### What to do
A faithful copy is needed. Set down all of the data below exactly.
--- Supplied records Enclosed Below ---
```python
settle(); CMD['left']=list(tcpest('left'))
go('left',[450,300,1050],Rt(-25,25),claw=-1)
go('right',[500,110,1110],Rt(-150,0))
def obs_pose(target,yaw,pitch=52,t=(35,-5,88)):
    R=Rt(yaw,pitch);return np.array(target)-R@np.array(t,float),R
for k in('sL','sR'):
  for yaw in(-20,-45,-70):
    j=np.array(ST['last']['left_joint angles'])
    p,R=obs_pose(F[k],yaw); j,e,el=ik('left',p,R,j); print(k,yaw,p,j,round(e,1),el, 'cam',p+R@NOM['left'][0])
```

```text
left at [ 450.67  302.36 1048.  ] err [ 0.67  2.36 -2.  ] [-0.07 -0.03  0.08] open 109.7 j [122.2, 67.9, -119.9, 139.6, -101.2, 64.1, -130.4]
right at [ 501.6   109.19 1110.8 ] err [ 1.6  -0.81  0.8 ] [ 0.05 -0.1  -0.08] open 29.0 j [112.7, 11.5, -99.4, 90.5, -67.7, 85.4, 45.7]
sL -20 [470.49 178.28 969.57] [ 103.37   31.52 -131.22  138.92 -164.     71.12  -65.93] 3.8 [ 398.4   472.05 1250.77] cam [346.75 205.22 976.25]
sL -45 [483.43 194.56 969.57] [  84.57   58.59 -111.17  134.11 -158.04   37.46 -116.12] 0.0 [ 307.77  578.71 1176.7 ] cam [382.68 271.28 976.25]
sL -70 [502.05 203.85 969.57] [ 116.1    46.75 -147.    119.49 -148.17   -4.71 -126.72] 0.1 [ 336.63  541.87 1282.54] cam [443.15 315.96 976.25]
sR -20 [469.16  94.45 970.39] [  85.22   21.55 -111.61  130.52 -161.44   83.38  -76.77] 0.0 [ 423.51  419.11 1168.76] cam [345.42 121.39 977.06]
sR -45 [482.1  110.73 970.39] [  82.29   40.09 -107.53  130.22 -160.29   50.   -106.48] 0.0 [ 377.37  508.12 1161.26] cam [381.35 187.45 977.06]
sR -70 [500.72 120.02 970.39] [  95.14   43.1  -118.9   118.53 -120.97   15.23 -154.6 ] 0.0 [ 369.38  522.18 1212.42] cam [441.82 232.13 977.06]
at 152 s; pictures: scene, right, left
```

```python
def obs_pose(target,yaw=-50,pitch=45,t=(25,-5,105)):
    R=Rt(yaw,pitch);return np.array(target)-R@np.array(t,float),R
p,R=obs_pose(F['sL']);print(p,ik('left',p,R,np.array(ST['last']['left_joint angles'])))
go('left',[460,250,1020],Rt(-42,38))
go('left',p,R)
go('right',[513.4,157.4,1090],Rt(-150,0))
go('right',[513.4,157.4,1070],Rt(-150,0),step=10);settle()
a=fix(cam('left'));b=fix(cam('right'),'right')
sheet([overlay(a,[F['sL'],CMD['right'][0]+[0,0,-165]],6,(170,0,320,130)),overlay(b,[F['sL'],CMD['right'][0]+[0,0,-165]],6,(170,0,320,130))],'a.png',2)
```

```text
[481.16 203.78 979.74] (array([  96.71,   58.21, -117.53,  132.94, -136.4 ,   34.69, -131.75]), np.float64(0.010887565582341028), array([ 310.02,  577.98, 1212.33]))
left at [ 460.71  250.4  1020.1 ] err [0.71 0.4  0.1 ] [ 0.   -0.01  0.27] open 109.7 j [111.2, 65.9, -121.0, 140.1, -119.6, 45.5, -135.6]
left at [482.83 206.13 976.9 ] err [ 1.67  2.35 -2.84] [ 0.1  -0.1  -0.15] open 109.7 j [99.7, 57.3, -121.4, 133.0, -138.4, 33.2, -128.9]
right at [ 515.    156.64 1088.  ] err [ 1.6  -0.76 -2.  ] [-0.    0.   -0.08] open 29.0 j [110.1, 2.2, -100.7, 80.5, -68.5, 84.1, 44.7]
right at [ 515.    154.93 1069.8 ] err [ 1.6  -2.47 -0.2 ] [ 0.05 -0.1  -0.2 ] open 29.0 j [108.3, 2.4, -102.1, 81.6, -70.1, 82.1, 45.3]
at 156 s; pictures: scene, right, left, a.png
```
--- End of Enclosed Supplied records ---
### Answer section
```python
settle(); CMD['left']=list(tcpest('left'))
go('left',[450,300,1050],Rt(-25,25),claw=-1)
go('right',[500,110,1110],Rt(-150,0))
def obs_pose(target,yaw,pitch=52,t=(35,-5,88)):
    R=Rt(yaw,pitch);return np.array(target)-R@np.array(t,float),R
for k in('sL','sR'):
  for yaw in(-20,-45,-70):
    j=np.array(ST['last']['left_joint angles'])
    p,R=obs_pose(F[k],yaw); j,e,el=ik('left',p,R,j); print(k,yaw,p,j,round(e,1),el, 'cam',p+R@NOM['left'][0])
```

```text
left at [ 450.67  302.36 1048.  ] err [ 0.67  2.36 -2.  ] [-0.07 -0.03  0.08] open 109.7 j [122.2, 67.9, -119.9, 139.6, -101.2, 64.1, -130.4]
right at [ 501.6   109.19 1110.8 ] err [ 1.6  -0.81  0.8 ] [ 0.05 -0.1  -0.08] open 29.0 j [112.7, 11.5, -99.4, 90.5, -67.7, 85.4, 45.7]
sL -20 [470.49 178.28 969.57] [ 103.37   31.52 -131.22  138.92 -164.     71.12  -65.93] 3.8 [ 398.4   472.05 1250.77] cam [346.75 205.22 976.25]
sL -45 [483.43 194.56 969.57] [  84.57   58.59 -111.17  134.11 -158.04   37.46 -116.12] 0.0 [ 307.77  578.71 1176.7 ] cam [382.68 271.28 976.25]
sL -70 [502.05 203.85 969.57] [ 116.1    46.75 -147.    119.49 -148.17   -4.71 -126.72] 0.1 [ 336.63  541.87 1282.54] cam [443.15 315.96 976.25]
sR -20 [469.16  94.45 970.39] [  85.22   21.55 -111.61  130.52 -161.44   83.38  -76.77] 0.0 [ 423.51  419.11 1168.76] cam [345.42 121.39 977.06]
sR -45 [482.1  110.73 970.39] [  82.29   40.09 -107.53  130.22 -160.29   50.   -106.48] 0.0 [ 377.37  508.12 1161.26] cam [381.35 187.45 977.06]
sR -70 [500.72 120.02 970.39] [  95.14   43.1  -118.9   118.53 -120.97   15.23 -154.6 ] 0.0 [ 369.38  522.18 1212.42] cam [441.82 232.13 977.06]
at 152 s; pictures: scene, right, left
```

```python
def obs_pose(target,yaw=-50,pitch=45,t=(25,-5,105)):
    R=Rt(yaw,pitch);return np.array(target)-R@np.array(t,float),R
p,R=obs_pose(F['sL']);print(p,ik('left',p,R,np.array(ST['last']['left_joint angles'])))
go('left',[460,250,1020],Rt(-42,38))
go('left',p,R)
go('right',[513.4,157.4,1090],Rt(-150,0))
go('right',[513.4,157.4,1070],Rt(-150,0),step=10);settle()
a=fix(cam('left'));b=fix(cam('right'),'right')
sheet([overlay(a,[F['sL'],CMD['right'][0]+[0,0,-165]],6,(170,0,320,130)),overlay(b,[F['sL'],CMD['right'][0]+[0,0,-165]],6,(170,0,320,130))],'a.png',2)
```

```text
[481.16 203.78 979.74] (array([  96.71,   58.21, -117.53,  132.94, -136.4 ,   34.69, -131.75]), np.float64(0.010887565582341028), array([ 310.02,  577.98, 1212.33]))
left at [ 460.71  250.4  1020.1 ] err [0.71 0.4  0.1 ] [ 0.   -0.01  0.27] open 109.7 j [111.2, 65.9, -121.0, 140.1, -119.6, 45.5, -135.6]
left at [482.83 206.13 976.9 ] err [ 1.67  2.35 -2.84] [ 0.1  -0.1  -0.15] open 109.7 j [99.7, 57.3, -121.4, 133.0, -138.4, 33.2, -128.9]
right at [ 515.    156.64 1088.  ] err [ 1.6  -0.76 -2.  ] [-0.    0.   -0.08] open 29.0 j [110.1, 2.2, -100.7, 80.5, -68.5, 84.1, 44.7]
right at [ 515.    154.93 1069.8 ] err [ 1.6  -2.47 -0.2 ] [ 0.05 -0.1  -0.2 ] open 29.0 j [108.3, 2.4, -102.1, 81.6, -70.1, 82.1, 45.3]
at 156 s; pictures: scene, right, left, a.png
```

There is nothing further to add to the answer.